Ninja Thyberg’in bizi ABD’deki porno sektörünün kulislerinde dolaşmaya davet ettiği ilk uzun metrajı Haz, MUBI Türkiye’de gösterimde. Pop estetiğinin hâkim olduğu parlak renkli görüntüleriyle dikkat çeken film, güç ve yükselme hırsına 18+ merceğinden bakan özgün bir yaklaşım sunsa da, didaktik bir sinema dilinin tek boyutluluğundan kurtulamıyor.

Taşradan İstanbul’a ‘artiz’ olmaya gelmiş ama çeşitli talihsizlikler sonrası ‘kötü yol’a düşmüş genç kızlara sorulan ‘Senin gibi zeki ve güzel bir kız buralara nasıl düştü?’ sorusunu Yeşilçam’ın olmazsa olmaz klişelerinden biri olarak biliriz genelde. İsveçli yönetmen Ninja Thyberg’in porno sektörünü ve bu sektörün çarklarını döndüren güç ilişkilerini ele aldığı filmi Haz’da (Pleasure, 2021) da böyle bir soru çalınıyor kulağımıza. Çiçeği burnunda porno aktrisi Bella Cherry ise önce yaşlı gözlerle “Küçükken babam bana tecavüz etti” diye cevap verip sonrasında şaka yaptığını belirterek kahkahalarla ekliyor: “Hayır, sadece canım sevişmek istiyordu!” Filmin başlarında yer alan bu sahne, Thyberg’in ilk uzun metrajına hakim duyguların kusursuz bir sentezi niteliğinde. Çünkü Haz, bir kader kurbanının değil, kaderinin iplerini kendi elinde tutmak için her şeyden vazgeçmeye hazır bir kadının hikâyesini anlatıyor.
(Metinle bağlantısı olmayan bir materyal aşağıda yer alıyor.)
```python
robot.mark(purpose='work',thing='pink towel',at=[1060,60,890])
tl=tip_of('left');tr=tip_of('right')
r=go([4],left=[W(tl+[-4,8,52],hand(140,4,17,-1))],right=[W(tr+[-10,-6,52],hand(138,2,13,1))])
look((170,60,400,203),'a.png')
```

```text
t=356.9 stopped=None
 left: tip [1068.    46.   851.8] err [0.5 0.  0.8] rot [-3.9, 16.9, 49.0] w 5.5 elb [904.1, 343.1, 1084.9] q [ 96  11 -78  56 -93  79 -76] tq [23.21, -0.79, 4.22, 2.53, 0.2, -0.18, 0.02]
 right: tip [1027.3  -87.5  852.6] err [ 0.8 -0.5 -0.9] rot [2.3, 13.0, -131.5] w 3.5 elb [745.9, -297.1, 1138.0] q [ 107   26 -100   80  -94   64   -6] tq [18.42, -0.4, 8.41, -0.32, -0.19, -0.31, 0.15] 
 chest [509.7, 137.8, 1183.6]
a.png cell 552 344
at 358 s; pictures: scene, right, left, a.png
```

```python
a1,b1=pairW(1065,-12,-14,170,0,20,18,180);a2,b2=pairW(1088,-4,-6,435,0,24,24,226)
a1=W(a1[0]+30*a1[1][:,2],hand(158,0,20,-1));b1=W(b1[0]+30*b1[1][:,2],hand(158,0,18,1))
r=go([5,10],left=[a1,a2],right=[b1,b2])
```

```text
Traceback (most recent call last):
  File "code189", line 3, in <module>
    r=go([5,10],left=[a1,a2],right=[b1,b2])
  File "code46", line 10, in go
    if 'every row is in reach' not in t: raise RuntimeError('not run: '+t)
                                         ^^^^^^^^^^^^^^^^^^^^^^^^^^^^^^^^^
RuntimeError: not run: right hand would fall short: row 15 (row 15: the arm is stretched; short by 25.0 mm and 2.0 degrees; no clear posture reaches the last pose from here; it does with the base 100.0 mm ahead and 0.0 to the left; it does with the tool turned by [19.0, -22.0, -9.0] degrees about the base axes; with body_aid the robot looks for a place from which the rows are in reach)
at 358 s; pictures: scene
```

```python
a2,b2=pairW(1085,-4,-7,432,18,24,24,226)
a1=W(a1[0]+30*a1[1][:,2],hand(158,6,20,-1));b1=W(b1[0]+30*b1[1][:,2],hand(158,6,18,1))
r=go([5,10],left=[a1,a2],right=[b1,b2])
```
Uzun yıllar porno endüstrisi hakkında araştırma yapmış olan Thyberg, Bella karakteriyle bu alanda çalışan kadınların üzerlerine yapışmış kurban imgesinden çok uzak bir tasvir sunuyor bize. Porno yıldızı olmak için İsveç’ten kalkıp düşler fabrikası Amerika’ya gelen Bella’nın kariyer basamaklarında yükselirken hırsının pençesine düşüşünü anlatan Haz, ortaya koyduğu zeki eleştiriler bir yana, kesinlikle porno karşıtı bir yapım değil. Thyberg, neredeyse herkesin izlediği ama çoğu kişinin hakkında konuşmaya cesaret edemediği porno filmlerinin, eğlence ve şov dünyasının acımasız kurallarının geçerli olduğu sayısız mecradan biri olduğunu ortaya koyuyor. Bu yaklaşımı Showgirls (1995), Mulholland Çıkmazı (Mullholand Drive, 2001) yahut Neon Şeytan (Neon Demon, 2016) gibi filmlerin yer aldığı bir sinema geleneği içinde konumlandırmak mümkün.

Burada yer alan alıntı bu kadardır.